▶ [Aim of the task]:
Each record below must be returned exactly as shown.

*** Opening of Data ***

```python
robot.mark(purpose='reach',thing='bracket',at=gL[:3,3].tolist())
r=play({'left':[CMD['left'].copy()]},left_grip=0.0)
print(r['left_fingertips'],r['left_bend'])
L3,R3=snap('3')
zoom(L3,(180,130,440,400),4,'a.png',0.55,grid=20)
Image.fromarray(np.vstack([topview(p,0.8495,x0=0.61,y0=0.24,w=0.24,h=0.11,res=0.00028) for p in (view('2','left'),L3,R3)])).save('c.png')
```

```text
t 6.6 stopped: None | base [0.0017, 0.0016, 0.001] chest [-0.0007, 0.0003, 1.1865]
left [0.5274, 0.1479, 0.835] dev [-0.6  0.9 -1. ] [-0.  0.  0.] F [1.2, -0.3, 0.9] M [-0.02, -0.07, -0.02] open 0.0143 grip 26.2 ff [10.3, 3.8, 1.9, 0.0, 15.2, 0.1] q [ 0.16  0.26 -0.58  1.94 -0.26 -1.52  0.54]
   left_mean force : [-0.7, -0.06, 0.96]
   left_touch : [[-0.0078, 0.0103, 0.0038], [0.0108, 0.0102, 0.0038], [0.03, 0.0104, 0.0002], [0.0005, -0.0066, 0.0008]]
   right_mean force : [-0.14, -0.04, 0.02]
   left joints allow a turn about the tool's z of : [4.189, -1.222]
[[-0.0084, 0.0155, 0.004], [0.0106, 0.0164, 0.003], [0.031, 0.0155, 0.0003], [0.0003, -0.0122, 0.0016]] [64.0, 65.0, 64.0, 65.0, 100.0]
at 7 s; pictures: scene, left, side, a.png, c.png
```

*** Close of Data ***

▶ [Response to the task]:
```python
robot.mark(purpose='reach',thing='bracket',at=gL[:3,3].tolist())
r=play({'left':[CMD['left'].copy()]},left_grip=0.0)
print(r['left_fingertips'],r['left_bend'])
L3,R3=snap('3')
zoom(L3,(180,130,440,400),4,'a.png',0.55,grid=20)
Image.fromarray(np.vstack([topview(p,0.8495,x0=0.61,y0=0.24,w=0.24,h=0.11,res=0.00028) for p in (view('2','left'),L3,R3)])).save('c.png')
```

```text
t 6.6 stopped: None | base [0.0017, 0.0016, 0.001] chest [-0.0007, 0.0003, 1.1865]
left [0.5274, 0.1479, 0.835] dev [-0.6  0.9 -1. ] [-0.  0.  0.] F [1.2, -0.3, 0.9] M [-0.02, -0.07, -0.02] open 0.0143 grip 26.2 ff [10.3, 3.8, 1.9, 0.0, 15.2, 0.1] q [ 0.16  0.26 -0.58  1.94 -0.26 -1.52  0.54]
   left_mean force : [-0.7, -0.06, 0.96]
   left_touch : [[-0.0078, 0.0103, 0.0038], [0.0108, 0.0102, 0.0038], [0.03, 0.0104, 0.0002], [0.0005, -0.0066, 0.0008]]
   right_mean force : [-0.14, -0.04, 0.02]
   left joints allow a turn about the tool's z of : [4.189, -1.222]
[[-0.0084, 0.0155, 0.004], [0.0106, 0.0164, 0.003], [0.031, 0.0155, 0.0003], [0.0003, -0.0122, 0.0016]] [64.0, 65.0, 64.0, 65.0, 100.0]
at 7 s; pictures: scene, left, side, a.png, c.png
```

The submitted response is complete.